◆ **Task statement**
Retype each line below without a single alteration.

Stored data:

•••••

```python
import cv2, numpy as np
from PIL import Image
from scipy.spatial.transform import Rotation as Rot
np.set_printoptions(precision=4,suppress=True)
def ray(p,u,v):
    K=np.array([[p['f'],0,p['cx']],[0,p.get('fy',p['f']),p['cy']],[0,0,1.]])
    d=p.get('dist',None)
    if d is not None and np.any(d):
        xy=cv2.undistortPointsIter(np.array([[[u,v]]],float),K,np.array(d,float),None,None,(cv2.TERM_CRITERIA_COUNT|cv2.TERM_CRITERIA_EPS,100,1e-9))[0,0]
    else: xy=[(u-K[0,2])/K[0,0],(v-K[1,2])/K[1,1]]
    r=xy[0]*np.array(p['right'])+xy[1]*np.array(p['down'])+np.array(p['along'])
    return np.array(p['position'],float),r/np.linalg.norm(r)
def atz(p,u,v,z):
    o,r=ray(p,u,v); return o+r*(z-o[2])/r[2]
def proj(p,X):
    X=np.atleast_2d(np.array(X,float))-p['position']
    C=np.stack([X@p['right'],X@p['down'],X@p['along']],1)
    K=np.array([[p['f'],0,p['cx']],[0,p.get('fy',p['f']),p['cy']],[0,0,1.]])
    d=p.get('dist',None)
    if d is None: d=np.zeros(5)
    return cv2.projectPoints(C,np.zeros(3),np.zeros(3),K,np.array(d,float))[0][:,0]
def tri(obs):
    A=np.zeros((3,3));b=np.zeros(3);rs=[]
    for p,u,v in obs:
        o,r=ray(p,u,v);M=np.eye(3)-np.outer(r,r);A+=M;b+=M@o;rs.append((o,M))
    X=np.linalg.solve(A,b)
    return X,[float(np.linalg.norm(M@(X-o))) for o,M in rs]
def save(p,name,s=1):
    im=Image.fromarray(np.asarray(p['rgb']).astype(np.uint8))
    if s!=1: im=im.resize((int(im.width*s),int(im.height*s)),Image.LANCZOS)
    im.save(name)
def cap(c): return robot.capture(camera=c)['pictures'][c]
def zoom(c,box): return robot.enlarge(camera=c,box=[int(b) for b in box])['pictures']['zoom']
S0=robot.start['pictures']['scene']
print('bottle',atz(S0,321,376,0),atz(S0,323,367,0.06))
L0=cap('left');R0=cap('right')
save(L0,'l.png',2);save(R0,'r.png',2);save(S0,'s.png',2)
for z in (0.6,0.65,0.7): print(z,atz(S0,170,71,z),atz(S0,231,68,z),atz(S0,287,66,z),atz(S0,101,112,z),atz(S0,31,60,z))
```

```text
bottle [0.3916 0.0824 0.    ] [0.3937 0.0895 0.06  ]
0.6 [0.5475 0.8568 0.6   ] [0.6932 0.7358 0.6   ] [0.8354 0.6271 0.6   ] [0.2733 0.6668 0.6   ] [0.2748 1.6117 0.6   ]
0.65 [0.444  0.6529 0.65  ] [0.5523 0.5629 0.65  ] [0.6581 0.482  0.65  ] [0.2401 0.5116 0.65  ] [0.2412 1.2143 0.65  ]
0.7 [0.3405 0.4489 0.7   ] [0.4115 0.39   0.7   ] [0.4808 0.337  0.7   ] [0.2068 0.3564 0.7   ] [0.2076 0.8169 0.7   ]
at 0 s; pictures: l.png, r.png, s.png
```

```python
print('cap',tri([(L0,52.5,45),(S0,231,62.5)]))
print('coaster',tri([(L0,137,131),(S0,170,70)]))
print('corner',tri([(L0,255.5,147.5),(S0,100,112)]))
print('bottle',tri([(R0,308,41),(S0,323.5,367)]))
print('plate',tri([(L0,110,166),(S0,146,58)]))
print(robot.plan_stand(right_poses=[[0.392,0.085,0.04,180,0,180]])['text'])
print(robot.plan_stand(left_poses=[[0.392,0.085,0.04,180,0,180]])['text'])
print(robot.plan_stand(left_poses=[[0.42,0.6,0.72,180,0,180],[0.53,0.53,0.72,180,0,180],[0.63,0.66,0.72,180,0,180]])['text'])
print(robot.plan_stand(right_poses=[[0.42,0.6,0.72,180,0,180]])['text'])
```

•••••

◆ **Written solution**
```python
import cv2, numpy as np
from PIL import Image
from scipy.spatial.transform import Rotation as Rot
np.set_printoptions(precision=4,suppress=True)
def ray(p,u,v):
    K=np.array([[p['f'],0,p['cx']],[0,p.get('fy',p['f']),p['cy']],[0,0,1.]])
    d=p.get('dist',None)
    if d is not None and np.any(d):
        xy=cv2.undistortPointsIter(np.array([[[u,v]]],float),K,np.array(d,float),None,None,(cv2.TERM_CRITERIA_COUNT|cv2.TERM_CRITERIA_EPS,100,1e-9))[0,0]
    else: xy=[(u-K[0,2])/K[0,0],(v-K[1,2])/K[1,1]]
    r=xy[0]*np.array(p['right'])+xy[1]*np.array(p['down'])+np.array(p['along'])
    return np.array(p['position'],float),r/np.linalg.norm(r)
def atz(p,u,v,z):
    o,r=ray(p,u,v); return o+r*(z-o[2])/r[2]
def proj(p,X):
    X=np.atleast_2d(np.array(X,float))-p['position']
    C=np.stack([X@p['right'],X@p['down'],X@p['along']],1)
    K=np.array([[p['f'],0,p['cx']],[0,p.get('fy',p['f']),p['cy']],[0,0,1.]])
    d=p.get('dist',None)
    if d is None: d=np.zeros(5)
    return cv2.projectPoints(C,np.zeros(3),np.zeros(3),K,np.array(d,float))[0][:,0]
def tri(obs):
    A=np.zeros((3,3));b=np.zeros(3);rs=[]
    for p,u,v in obs:
        o,r=ray(p,u,v);M=np.eye(3)-np.outer(r,r);A+=M;b+=M@o;rs.append((o,M))
    X=np.linalg.solve(A,b)
    return X,[float(np.linalg.norm(M@(X-o))) for o,M in rs]
def save(p,name,s=1):
    im=Image.fromarray(np.asarray(p['rgb']).astype(np.uint8))
    if s!=1: im=im.resize((int(im.width*s),int(im.height*s)),Image.LANCZOS)
    im.save(name)
def cap(c): return robot.capture(camera=c)['pictures'][c]
def zoom(c,box): return robot.enlarge(camera=c,box=[int(b) for b in box])['pictures']['zoom']
S0=robot.start['pictures']['scene']
print('bottle',atz(S0,321,376,0),atz(S0,323,367,0.06))
L0=cap('left');R0=cap('right')
save(L0,'l.png',2);save(R0,'r.png',2);save(S0,'s.png',2)
for z in (0.6,0.65,0.7): print(z,atz(S0,170,71,z),atz(S0,231,68,z),atz(S0,287,66,z),atz(S0,101,112,z),atz(S0,31,60,z))
```

```text
bottle [0.3916 0.0824 0.    ] [0.3937 0.0895 0.06  ]
0.6 [0.5475 0.8568 0.6   ] [0.6932 0.7358 0.6   ] [0.8354 0.6271 0.6   ] [0.2733 0.6668 0.6   ] [0.2748 1.6117 0.6   ]
0.65 [0.444  0.6529 0.65  ] [0.5523 0.5629 0.65  ] [0.6581 0.482  0.65  ] [0.2401 0.5116 0.65  ] [0.2412 1.2143 0.65  ]
0.7 [0.3405 0.4489 0.7   ] [0.4115 0.39   0.7   ] [0.4808 0.337  0.7   ] [0.2068 0.3564 0.7   ] [0.2076 0.8169 0.7   ]
at 0 s; pictures: l.png, r.png, s.png
```

```python
print('cap',tri([(L0,52.5,45),(S0,231,62.5)]))
print('coaster',tri([(L0,137,131),(S0,170,70)]))
print('corner',tri([(L0,255.5,147.5),(S0,100,112)]))
print('bottle',tri([(R0,308,41),(S0,323.5,367)]))
print('plate',tri([(L0,110,166),(S0,146,58)]))
print(robot.plan_stand(right_poses=[[0.392,0.085,0.04,180,0,180]])['text'])
print(robot.plan_stand(left_poses=[[0.392,0.085,0.04,180,0,180]])['text'])
print(robot.plan_stand(left_poses=[[0.42,0.6,0.72,180,0,180],[0.53,0.53,0.72,180,0,180],[0.63,0.66,0.72,180,0,180]])['text'])
print(robot.plan_stand(right_poses=[[0.42,0.6,0.72,180,0,180]])['text'])
```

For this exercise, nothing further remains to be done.